Happy Spring! As we welcome warmer weather, the FinReg Round-Up looks at new guidance addressing the rescission of the Community Reinvestment Act rule and a new bill to help strengthen federal money-laundering, terrorist financing and counterfeiting regulations. We also note the latest in the London Interbank Offered Rate (LIBOR) legislation—Congress just passed a measure to replace LIBOR as the international benchmark interest rate in “tough legacy” financial contracts.
- OCC Responds to FAQs About Rescission of CRA Rule
- Congress Passes LIBOR Legislation for ‘Tough Legacy’ Financial Contracts
- Bill Introduced to Fight Money Laundering, Terrorist Financing and Counterfeiting
OCC Responds to FAQs About Rescission of CRA Rule
The Office of the Comptroller of the Currency (OCC) issued a bulletin on Feb. 22 with responses to frequently asked questions about the December 2021 final rule rescinding the OCC’s Community Reinvestment Act (CRA) rule. The FAQs apply to banks, including community banks, subject to the CRA.
The December 2021 final rule took effect on Jan. 1, 2022. It replaces the 2020 CRA rule with provisions based on rules adopted jointly in 1995 by the OCC, the Federal Reserve System Board of Governors and the Federal Deposit Insurance Corporation. The FAQs address questions related to the impact of the final rule on CRA bank type, qualifying activities and the qualifying activity confirmation request system, the transition period, examination administration, assessment areas, targeted geographic areas, data reporting, changes to public notices and public files, and strategic plans.
Congress Passes LIBOR Legislation for ‘Tough Legacy’ Financial Contracts
Omnibus bipartisan legislation recently passed by Congress and a bill pending in the U.S. Senate will help smooth the transition from LIBOR as the international benchmark interest rate for financing agreements.
The Senate passed omnibus bipartisan legislation, known as the Consolidated Appropriations Act 2022, on March 10 provides $1.5 trillion to keep the federal government running through Sept. 30. The sprawling legislation includes a measure establishing a mechanism to replace LIBOR as the international benchmark interest rate in tough legacy financial contracts. Until now, these older contracts did not have viable, built-in fallback plans to handle the discontinuation of the benchmark in mid-2023. The U.S. House of Representatives passed the legislation on March 9. President Joseph Biden is expected to sign the 2,741-page bill.
In other LIBOR news, the U.S. House of Representatives passed H.R. 4616, the Adjustable Interest Rate Act of 2021, on Dec. 8. The bill would help facilitate a fair transition for financial contracts that do not contemplate the permanent cessation of US dollar LIBOR or have a replacement rate provision in effect when LIBOR ends.

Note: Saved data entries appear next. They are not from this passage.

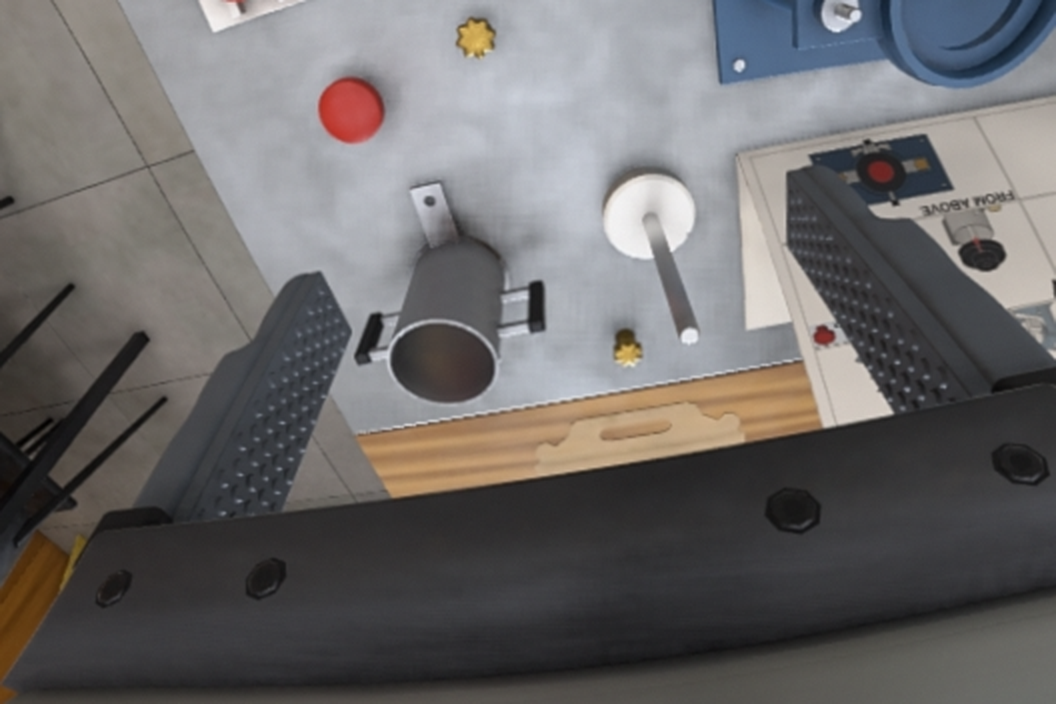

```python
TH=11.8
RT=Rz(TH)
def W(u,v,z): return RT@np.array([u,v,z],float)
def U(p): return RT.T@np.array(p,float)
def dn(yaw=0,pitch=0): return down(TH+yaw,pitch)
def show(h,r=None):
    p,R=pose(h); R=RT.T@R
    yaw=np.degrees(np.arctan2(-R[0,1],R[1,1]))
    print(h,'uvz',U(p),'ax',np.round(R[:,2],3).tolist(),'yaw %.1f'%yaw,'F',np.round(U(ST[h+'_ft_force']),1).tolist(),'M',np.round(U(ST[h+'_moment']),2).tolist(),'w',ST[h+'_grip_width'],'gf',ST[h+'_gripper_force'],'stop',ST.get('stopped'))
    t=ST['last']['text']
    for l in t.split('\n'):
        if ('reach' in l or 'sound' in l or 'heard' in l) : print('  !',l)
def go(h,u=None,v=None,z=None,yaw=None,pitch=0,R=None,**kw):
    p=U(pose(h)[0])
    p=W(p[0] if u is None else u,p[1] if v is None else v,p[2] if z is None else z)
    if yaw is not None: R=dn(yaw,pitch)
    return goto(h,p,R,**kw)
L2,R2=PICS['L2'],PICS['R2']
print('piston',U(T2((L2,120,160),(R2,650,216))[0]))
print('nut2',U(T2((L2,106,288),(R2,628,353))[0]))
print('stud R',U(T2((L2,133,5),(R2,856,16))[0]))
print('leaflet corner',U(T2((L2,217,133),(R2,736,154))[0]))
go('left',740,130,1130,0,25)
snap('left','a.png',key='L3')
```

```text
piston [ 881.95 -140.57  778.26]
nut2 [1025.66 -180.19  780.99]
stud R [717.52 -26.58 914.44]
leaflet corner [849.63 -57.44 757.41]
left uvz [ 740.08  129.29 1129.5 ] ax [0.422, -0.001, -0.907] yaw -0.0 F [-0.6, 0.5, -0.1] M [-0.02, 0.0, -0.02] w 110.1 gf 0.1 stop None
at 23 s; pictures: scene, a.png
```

The Senate is now considering the bill.
Bill Introduced to Fight Money Laundering, Terrorist Financing and Counterfeiting
Proposed legislation to strengthen money-laundering statutes was introduced in the U.S. Senate on Feb. 17. S.B. 3697, also known as the Combating Money Laundering, Terrorist Financing, and Counterfeiting Act of 2022, would ensure that money laundering laws apply to hawalas and other informal value transfer systems used by drug traffickers and terrorists. It also would update federal regulations to prohibit sophisticated counterfeiting methods, increase penalties for bulk cash smuggling and bar the cross-border shipment of blank checks for the purpose of evading reporting requirements of monetary instruments.

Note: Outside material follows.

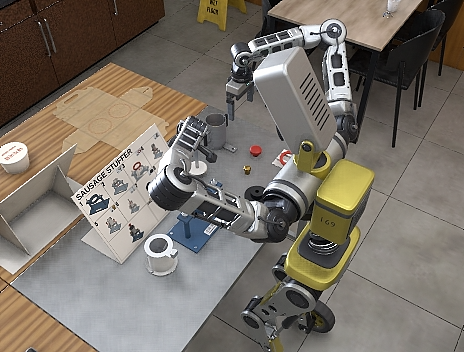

Introduced by a bipartisan group of senators, the proposed law would additionally direct the secretary of the U.S. Treasury, in consultation with federal law enforcement agencies, to draft and submit to the appropriate congressional committees a threat and operational analysis. The report would address the use of remittances by drug kingpins, crime syndicates and others to finance terrorism, narcotics trafficking, human trafficking, money laundering and other forms of illicit financing, both domestically and internationally.